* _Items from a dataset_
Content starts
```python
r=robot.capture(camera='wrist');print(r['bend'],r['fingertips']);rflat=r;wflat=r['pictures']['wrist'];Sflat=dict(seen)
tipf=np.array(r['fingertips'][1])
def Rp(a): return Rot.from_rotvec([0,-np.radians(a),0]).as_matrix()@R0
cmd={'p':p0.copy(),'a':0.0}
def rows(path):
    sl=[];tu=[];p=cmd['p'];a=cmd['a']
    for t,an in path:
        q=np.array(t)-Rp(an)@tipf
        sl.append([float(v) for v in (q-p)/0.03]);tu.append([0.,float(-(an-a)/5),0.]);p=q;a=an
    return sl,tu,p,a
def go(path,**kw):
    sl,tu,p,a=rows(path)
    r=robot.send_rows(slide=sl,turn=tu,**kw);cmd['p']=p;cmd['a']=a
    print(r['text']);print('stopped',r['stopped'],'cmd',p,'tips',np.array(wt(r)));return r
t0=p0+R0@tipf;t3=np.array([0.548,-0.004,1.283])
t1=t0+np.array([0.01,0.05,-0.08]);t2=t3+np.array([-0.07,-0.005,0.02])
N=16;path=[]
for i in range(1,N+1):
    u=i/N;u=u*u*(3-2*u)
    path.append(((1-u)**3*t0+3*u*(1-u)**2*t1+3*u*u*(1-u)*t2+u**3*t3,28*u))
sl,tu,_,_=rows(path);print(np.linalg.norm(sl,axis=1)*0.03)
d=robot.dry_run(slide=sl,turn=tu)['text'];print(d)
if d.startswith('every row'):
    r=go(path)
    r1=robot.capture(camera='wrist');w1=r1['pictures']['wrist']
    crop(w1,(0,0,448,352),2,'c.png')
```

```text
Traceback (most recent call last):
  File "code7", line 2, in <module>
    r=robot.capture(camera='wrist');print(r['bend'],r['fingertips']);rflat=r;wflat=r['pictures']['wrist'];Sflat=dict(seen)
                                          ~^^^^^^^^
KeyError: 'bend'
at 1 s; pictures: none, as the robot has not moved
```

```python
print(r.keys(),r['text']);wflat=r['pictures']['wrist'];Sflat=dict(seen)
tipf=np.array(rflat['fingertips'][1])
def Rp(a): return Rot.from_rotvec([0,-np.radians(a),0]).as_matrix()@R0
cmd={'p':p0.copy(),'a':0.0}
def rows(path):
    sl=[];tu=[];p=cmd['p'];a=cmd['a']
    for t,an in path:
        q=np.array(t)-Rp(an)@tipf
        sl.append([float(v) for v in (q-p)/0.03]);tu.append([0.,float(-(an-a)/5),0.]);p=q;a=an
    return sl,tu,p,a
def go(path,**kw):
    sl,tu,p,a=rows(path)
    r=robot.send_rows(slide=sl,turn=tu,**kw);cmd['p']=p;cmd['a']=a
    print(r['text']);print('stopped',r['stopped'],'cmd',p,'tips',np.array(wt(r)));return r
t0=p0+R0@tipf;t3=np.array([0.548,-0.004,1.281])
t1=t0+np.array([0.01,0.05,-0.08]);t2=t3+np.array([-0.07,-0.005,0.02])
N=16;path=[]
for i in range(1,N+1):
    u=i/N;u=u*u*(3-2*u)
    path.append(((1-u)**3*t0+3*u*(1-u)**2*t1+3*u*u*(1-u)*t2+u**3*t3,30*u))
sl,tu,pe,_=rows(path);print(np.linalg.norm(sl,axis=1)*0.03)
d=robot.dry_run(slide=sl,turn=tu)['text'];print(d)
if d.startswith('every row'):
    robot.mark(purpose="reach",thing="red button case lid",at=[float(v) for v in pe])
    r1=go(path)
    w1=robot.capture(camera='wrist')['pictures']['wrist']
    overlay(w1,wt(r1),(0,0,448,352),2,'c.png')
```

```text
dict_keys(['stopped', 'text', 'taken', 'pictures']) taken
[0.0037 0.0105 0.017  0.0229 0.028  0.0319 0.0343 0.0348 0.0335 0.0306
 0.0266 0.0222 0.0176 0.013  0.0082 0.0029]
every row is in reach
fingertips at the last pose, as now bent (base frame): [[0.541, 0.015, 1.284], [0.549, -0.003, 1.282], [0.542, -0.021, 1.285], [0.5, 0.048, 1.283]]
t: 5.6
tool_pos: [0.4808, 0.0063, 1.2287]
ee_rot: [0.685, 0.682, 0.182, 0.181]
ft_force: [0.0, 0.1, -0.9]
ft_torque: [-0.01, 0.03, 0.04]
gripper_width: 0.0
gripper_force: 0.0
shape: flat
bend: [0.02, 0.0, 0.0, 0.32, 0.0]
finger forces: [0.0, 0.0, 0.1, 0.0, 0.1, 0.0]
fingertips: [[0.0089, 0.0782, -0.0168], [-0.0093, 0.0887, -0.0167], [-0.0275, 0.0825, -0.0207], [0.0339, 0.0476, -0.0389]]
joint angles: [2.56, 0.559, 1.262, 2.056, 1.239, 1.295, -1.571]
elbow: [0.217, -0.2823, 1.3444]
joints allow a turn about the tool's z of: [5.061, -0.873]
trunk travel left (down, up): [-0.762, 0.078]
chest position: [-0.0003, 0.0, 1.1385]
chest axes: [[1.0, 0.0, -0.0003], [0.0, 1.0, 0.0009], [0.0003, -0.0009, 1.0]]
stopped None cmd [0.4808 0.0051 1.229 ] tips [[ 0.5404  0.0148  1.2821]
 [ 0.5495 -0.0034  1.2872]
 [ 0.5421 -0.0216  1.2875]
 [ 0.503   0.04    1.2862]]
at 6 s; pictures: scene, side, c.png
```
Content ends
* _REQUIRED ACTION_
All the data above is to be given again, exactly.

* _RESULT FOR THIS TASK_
```python
r=robot.capture(camera='wrist');print(r['bend'],r['fingertips']);rflat=r;wflat=r['pictures']['wrist'];Sflat=dict(seen)
tipf=np.array(r['fingertips'][1])
def Rp(a): return Rot.from_rotvec([0,-np.radians(a),0]).as_matrix()@R0
cmd={'p':p0.copy(),'a':0.0}
def rows(path):
    sl=[];tu=[];p=cmd['p'];a=cmd['a']
    for t,an in path:
        q=np.array(t)-Rp(an)@tipf
        sl.append([float(v) for v in (q-p)/0.03]);tu.append([0.,float(-(an-a)/5),0.]);p=q;a=an
    return sl,tu,p,a
def go(path,**kw):
    sl,tu,p,a=rows(path)
    r=robot.send_rows(slide=sl,turn=tu,**kw);cmd['p']=p;cmd['a']=a
    print(r['text']);print('stopped',r['stopped'],'cmd',p,'tips',np.array(wt(r)));return r
t0=p0+R0@tipf;t3=np.array([0.548,-0.004,1.283])
t1=t0+np.array([0.01,0.05,-0.08]);t2=t3+np.array([-0.07,-0.005,0.02])
N=16;path=[]
for i in range(1,N+1):
    u=i/N;u=u*u*(3-2*u)
    path.append(((1-u)**3*t0+3*u*(1-u)**2*t1+3*u*u*(1-u)*t2+u**3*t3,28*u))
sl,tu,_,_=rows(path);print(np.linalg.norm(sl,axis=1)*0.03)
d=robot.dry_run(slide=sl,turn=tu)['text'];print(d)
if d.startswith('every row'):
    r=go(path)
    r1=robot.capture(camera='wrist');w1=r1['pictures']['wrist']
    crop(w1,(0,0,448,352),2,'c.png')
```

```text
Traceback (most recent call last):
  File "code7", line 2, in <module>
    r=robot.capture(camera='wrist');print(r['bend'],r['fingertips']);rflat=r;wflat=r['pictures']['wrist'];Sflat=dict(seen)
                                          ~^^^^^^^^
KeyError: 'bend'
at 1 s; pictures: none, as the robot has not moved
```

```python
print(r.keys(),r['text']);wflat=r['pictures']['wrist'];Sflat=dict(seen)
tipf=np.array(rflat['fingertips'][1])
def Rp(a): return Rot.from_rotvec([0,-np.radians(a),0]).as_matrix()@R0
cmd={'p':p0.copy(),'a':0.0}
def rows(path):
    sl=[];tu=[];p=cmd['p'];a=cmd['a']
    for t,an in path:
        q=np.array(t)-Rp(an)@tipf
        sl.append([float(v) for v in (q-p)/0.03]);tu.append([0.,float(-(an-a)/5),0.]);p=q;a=an
    return sl,tu,p,a
def go(path,**kw):
    sl,tu,p,a=rows(path)
    r=robot.send_rows(slide=sl,turn=tu,**kw);cmd['p']=p;cmd['a']=a
    print(r['text']);print('stopped',r['stopped'],'cmd',p,'tips',np.array(wt(r)));return r
t0=p0+R0@tipf;t3=np.array([0.548,-0.004,1.281])
t1=t0+np.array([0.01,0.05,-0.08]);t2=t3+np.array([-0.07,-0.005,0.02])
N=16;path=[]
for i in range(1,N+1):
    u=i/N;u=u*u*(3-2*u)
    path.append(((1-u)**3*t0+3*u*(1-u)**2*t1+3*u*u*(1-u)*t2+u**3*t3,30*u))
sl,tu,pe,_=rows(path);print(np.linalg.norm(sl,axis=1)*0.03)
d=robot.dry_run(slide=sl,turn=tu)['text'];print(d)
if d.startswith('every row'):
    robot.mark(purpose="reach",thing="red button case lid",at=[float(v) for v in pe])
    r1=go(path)
    w1=robot.capture(camera='wrist')['pictures']['wrist']
    overlay(w1,wt(r1),(0,0,448,352),2,'c.png')
```

```text
dict_keys(['stopped', 'text', 'taken', 'pictures']) taken
[0.0037 0.0105 0.017  0.0229 0.028  0.0319 0.0343 0.0348 0.0335 0.0306
 0.0266 0.0222 0.0176 0.013  0.0082 0.0029]
every row is in reach
fingertips at the last pose, as now bent (base frame): [[0.541, 0.015, 1.284], [0.549, -0.003, 1.282], [0.542, -0.021, 1.285], [0.5, 0.048, 1.283]]
t: 5.6
tool_pos: [0.4808, 0.0063, 1.2287]
ee_rot: [0.685, 0.682, 0.182, 0.181]
ft_force: [0.0, 0.1, -0.9]
ft_torque: [-0.01, 0.03, 0.04]
gripper_width: 0.0
gripper_force: 0.0
shape: flat
bend: [0.02, 0.0, 0.0, 0.32, 0.0]
finger forces: [0.0, 0.0, 0.1, 0.0, 0.1, 0.0]
fingertips: [[0.0089, 0.0782, -0.0168], [-0.0093, 0.0887, -0.0167], [-0.0275, 0.0825, -0.0207], [0.0339, 0.0476, -0.0389]]
joint angles: [2.56, 0.559, 1.262, 2.056, 1.239, 1.295, -1.571]
elbow: [0.217, -0.2823, 1.3444]
joints allow a turn about the tool's z of: [5.061, -0.873]
trunk travel left (down, up): [-0.762, 0.078]
chest position: [-0.0003, 0.0, 1.1385]
chest axes: [[1.0, 0.0, -0.0003], [0.0, 1.0, 0.0009], [0.0003, -0.0009, 1.0]]
stopped None cmd [0.4808 0.0051 1.229 ] tips [[ 0.5404  0.0148  1.2821]
 [ 0.5495 -0.0034  1.2872]
 [ 0.5421 -0.0216  1.2875]
 [ 0.503   0.04    1.2862]]
at 6 s; pictures: scene, side, c.png
```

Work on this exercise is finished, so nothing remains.